2018-06-09 Thread David Cuenca Tudela
Aubrey,

You speak so much truth in your words that I'm feeling overwhelmed right
now. Because like a doctor who cares about his patient, you have just very
lovingly and figuratively told me, "you are deeply sick". It hurts, I
struggle accepting the truth, but deep inside I know that the only thing I
can do is to acknowledge your words, and as every human before of me ask
the perennial questions: "why me? what could have I done differently?"

You are right, I put my whole being into this project, I have seen it as a
way to find purpose, meaning, liberation, and instead what I have found is
the emptiness, my own and that of the people who are in the same situation
as me. Maybe they also need the same things as I do, but we never talked
about it so I don't know what they need, they never told me. Unlike other
people, however, I do know what I need to find purpose here.

To me purpose comes from the mutual acknowledgment with my peers that we
are here for something bigger than ourselves. We might never achieve those
dreams, but being next to someone who understands you because they are in
the same situation, makes life more bearable. But do we share the same
dream or aspiration at all? Has anyone ever take a collective vow to show
to themselves and to others that this is what matters in their life, and
that they are committing to it? I do not think anyone has ever done that.
You say that you have given up, but I do not want to reach that point. I
feel I want to try to build a real community environment and give everyone
a chance before giving up on them.

My desire as I was typing my email was to be seen, to be recognized by who
I am, to be understood even. That is something that only a true friend
could do for me, but as you say we are not good friends even if we did some
cool things together. We want to collect "all human knowledge", but what do
we actually know about each other? Is that not valid knowledge or what? In
my opinion the knowledge about the people in this movement, what they do,
who they are, what are their dreams, their aspirations, should be collected
with at least as much interest as we collect all other kind of knowledge.
Yet nobody does that.

If there is no collective information about who I am and what I have done
these years, how can I expect other people to value me as much as I want to
value them? I am as guilty as anyone else for not caring about my fellow
volunteers in this project, but that doesn't need to continue being that
way, it can change. I can commit to write a page on Meta about any
volunteer who wants their work on this project to be seen and recognized,
and of course anyone can do that for me to. We only need the will.

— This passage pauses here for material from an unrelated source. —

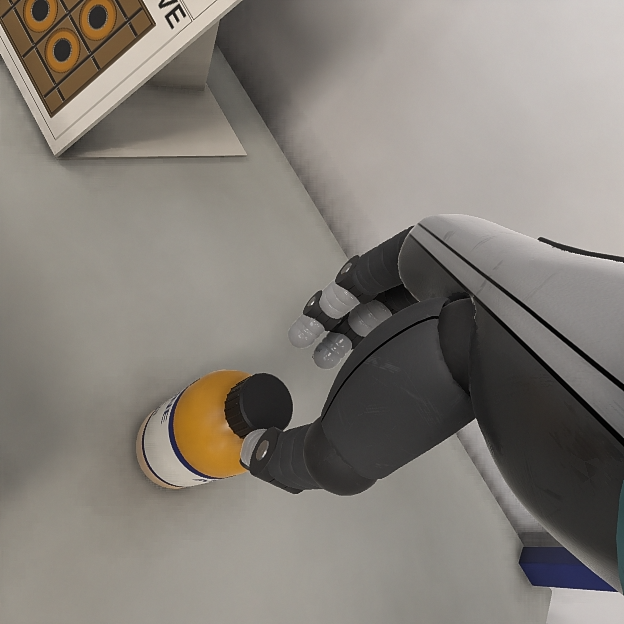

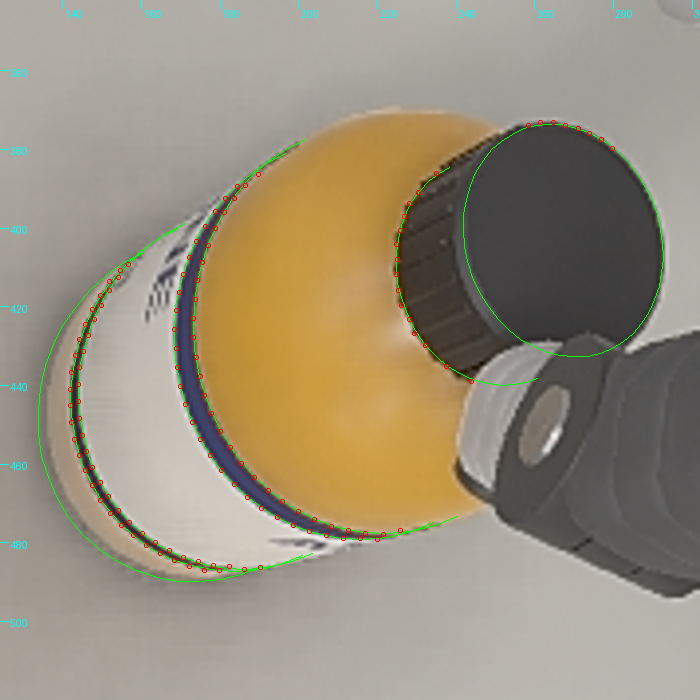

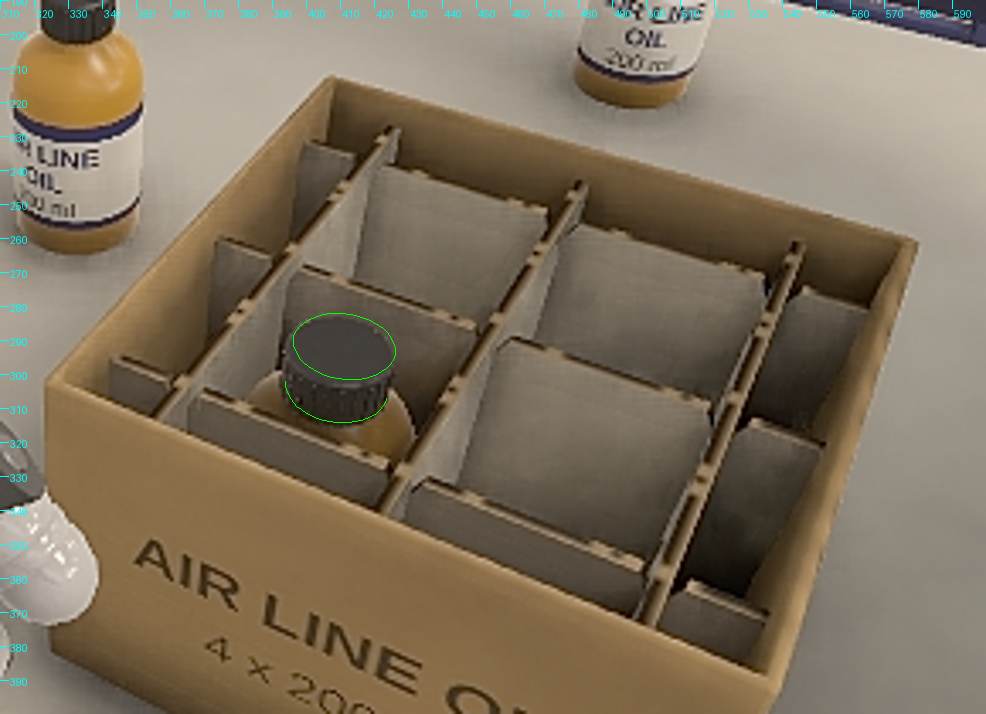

You say that that WMF bears responsibility in the "failure" of our
Wikisource community project, and that it is not important now. I do not
agree about the timing, I find it is very relevant now, because the same
pattern that has happened before, it is happening again now. And the
pattern is that of the individual voice vs. the organization. We are like
ants next to a giant, we complain and say what we need, but we are so
little in comparison that our voice doesn't reach any ears. For Wikisource
we thought, ok, if we are not being heard as individuals maybe we'll be
heard as an organization, but that didn't happen either! So now that I have
this issue about the Wikimedia Blog and I complain about it, I feel
helpless because it is again an individual standing up against a behemoth
that will not listen neither to myself as individual nor to myself as an
organization. What is there for me left to do?

The only thing it is left for me to do is to question the legitimacy of the
WMF as the leadership organization of the Wikimedia movement, understanding
leadership as the capacity to listen to many individual voices and act in a
way that is beneficial to all of them. If the WMF is incapable of listening
to my individual voice, then I want either a reform in the WMF to include
people who are able to listen at the top of the hierarchy, or a new
organization who can listen and create a common vision out of what it
hears. Things like the Strategy process are supposed to help with this
goal, however I feel it doesn't offer the space for day to day activities
or to challenge participants with new ideas, then it has no use for me.

So yes, I will follow your advice and I will pick my battles, putting
myself first. In this case my battle from this moment on is to recognize
the authority of the Wikimedia movement as a whole, and build leadership
legitimacy for me and all those in the movement who are able to listen. I
do believe that such people exist in our movement (I know a few), and that
they have a very high capacity for listening, but they themselves are not
being heard, and that is extremely unfair, and it is something I would like
to correct because me and the movement would benefit greatly. And as you
said money is necessary, so it has to be paid.

@SJ: as you 

[Wikimedia-l] Fwd: Appropriation of the Wikimedia Blog by the WMF

2018-06-09 Thread Frederick Noronha
Dear David,

I'm really sorry to hear this, and feel your pain.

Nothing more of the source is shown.